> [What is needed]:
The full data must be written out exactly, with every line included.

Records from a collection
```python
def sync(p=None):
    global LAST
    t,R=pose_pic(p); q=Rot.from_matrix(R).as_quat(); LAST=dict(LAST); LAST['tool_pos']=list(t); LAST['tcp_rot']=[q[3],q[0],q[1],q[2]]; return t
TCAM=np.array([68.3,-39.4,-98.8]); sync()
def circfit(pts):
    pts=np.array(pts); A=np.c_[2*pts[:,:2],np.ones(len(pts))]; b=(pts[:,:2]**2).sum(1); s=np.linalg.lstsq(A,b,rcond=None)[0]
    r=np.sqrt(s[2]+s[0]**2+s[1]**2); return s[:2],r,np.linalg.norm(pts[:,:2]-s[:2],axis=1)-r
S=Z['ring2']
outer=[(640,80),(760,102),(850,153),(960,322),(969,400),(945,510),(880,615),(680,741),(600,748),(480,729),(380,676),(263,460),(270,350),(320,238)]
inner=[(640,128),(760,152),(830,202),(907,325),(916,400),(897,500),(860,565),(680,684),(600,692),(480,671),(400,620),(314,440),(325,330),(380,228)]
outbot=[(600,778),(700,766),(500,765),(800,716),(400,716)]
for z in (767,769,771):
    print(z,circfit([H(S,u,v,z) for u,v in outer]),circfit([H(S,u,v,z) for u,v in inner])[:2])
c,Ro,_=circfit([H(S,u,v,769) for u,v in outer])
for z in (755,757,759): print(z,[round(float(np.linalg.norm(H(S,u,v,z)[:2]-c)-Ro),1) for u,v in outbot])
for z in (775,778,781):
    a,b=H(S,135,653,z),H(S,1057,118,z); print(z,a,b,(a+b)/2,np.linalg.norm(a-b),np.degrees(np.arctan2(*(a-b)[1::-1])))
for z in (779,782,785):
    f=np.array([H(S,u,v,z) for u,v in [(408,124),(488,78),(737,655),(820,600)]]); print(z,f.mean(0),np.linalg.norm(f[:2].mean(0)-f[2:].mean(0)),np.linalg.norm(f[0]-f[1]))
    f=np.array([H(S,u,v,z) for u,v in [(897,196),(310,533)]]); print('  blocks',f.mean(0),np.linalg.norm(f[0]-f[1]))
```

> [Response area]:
```python
def sync(p=None):
    global LAST
    t,R=pose_pic(p); q=Rot.from_matrix(R).as_quat(); LAST=dict(LAST); LAST['tool_pos']=list(t); LAST['tcp_rot']=[q[3],q[0],q[1],q[2]]; return t
TCAM=np.array([68.3,-39.4,-98.8]); sync()
def circfit(pts):
    pts=np.array(pts); A=np.c_[2*pts[:,:2],np.ones(len(pts))]; b=(pts[:,:2]**2).sum(1); s=np.linalg.lstsq(A,b,rcond=None)[0]
    r=np.sqrt(s[2]+s[0]**2+s[1]**2); return s[:2],r,np.linalg.norm(pts[:,:2]-s[:2],axis=1)-r
S=Z['ring2']
outer=[(640,80),(760,102),(850,153),(960,322),(969,400),(945,510),(880,615),(680,741),(600,748),(480,729),(380,676),(263,460),(270,350),(320,238)]
inner=[(640,128),(760,152),(830,202),(907,325),(916,400),(897,500),(860,565),(680,684),(600,692),(480,671),(400,620),(314,440),(325,330),(380,228)]
outbot=[(600,778),(700,766),(500,765),(800,716),(400,716)]
for z in (767,769,771):
    print(z,circfit([H(S,u,v,z) for u,v in outer]),circfit([H(S,u,v,z) for u,v in inner])[:2])
c,Ro,_=circfit([H(S,u,v,769) for u,v in outer])
for z in (755,757,759): print(z,[round(float(np.linalg.norm(H(S,u,v,z)[:2]-c)-Ro),1) for u,v in outbot])
for z in (775,778,781):
    a,b=H(S,135,653,z),H(S,1057,118,z); print(z,a,b,(a+b)/2,np.linalg.norm(a-b),np.degrees(np.arctan2(*(a-b)[1::-1])))
for z in (779,782,785):
    f=np.array([H(S,u,v,z) for u,v in [(408,124),(488,78),(737,655),(820,600)]]); print(z,f.mean(0),np.linalg.norm(f[:2].mean(0)-f[2:].mean(0)),np.linalg.norm(f[0]-f[1]))
    f=np.array([H(S,u,v,z) for u,v in [(897,196),(310,533)]]); print('  blocks',f.mean(0),np.linalg.norm(f[0]-f[1]))
```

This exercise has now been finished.